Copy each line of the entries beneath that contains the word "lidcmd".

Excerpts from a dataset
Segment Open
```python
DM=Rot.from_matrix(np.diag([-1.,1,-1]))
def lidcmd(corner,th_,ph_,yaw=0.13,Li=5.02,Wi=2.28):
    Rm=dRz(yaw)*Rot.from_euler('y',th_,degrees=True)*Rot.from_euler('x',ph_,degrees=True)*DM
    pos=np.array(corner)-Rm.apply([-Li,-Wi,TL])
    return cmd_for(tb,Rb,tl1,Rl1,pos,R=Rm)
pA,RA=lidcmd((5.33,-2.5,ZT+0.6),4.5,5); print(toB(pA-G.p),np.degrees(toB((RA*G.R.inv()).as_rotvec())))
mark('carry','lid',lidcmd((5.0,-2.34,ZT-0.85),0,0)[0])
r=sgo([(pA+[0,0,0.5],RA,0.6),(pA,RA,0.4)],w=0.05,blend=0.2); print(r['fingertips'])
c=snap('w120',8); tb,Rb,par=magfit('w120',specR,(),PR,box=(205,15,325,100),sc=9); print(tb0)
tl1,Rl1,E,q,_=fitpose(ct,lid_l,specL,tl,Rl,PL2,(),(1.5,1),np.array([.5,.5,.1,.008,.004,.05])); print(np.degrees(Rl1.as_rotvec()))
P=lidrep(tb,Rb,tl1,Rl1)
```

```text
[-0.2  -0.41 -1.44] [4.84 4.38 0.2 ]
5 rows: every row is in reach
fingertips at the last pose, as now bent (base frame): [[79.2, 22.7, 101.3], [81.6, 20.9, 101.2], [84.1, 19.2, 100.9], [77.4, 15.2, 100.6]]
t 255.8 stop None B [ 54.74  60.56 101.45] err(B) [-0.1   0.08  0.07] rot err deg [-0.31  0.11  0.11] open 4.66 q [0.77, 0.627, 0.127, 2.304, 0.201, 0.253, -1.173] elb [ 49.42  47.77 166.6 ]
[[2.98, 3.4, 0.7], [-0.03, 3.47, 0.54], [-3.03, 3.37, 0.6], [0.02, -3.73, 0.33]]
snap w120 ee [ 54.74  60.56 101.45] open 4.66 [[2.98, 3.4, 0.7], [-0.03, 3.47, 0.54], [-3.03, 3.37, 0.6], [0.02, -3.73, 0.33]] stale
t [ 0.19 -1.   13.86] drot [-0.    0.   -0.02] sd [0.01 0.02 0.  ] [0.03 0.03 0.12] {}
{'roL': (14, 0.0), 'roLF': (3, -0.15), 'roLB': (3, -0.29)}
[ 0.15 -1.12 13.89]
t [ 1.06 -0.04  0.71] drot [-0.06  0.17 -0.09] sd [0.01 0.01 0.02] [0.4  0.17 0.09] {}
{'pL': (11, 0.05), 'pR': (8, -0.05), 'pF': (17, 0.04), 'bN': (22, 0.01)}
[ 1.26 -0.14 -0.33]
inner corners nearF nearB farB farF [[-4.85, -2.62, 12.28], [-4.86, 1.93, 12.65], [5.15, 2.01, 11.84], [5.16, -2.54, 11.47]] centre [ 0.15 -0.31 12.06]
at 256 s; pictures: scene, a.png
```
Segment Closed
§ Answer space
def lidcmd(corner,th_,ph_,yaw=0.13,Li=5.02,Wi=2.28):
pA,RA=lidcmd((5.33,-2.5,ZT+0.6),4.5,5); print(toB(pA-G.p),np.degrees(toB((RA*G.R.inv()).as_rotvec())))
mark('carry','lid',lidcmd((5.0,-2.34,ZT-0.85),0,0)[0])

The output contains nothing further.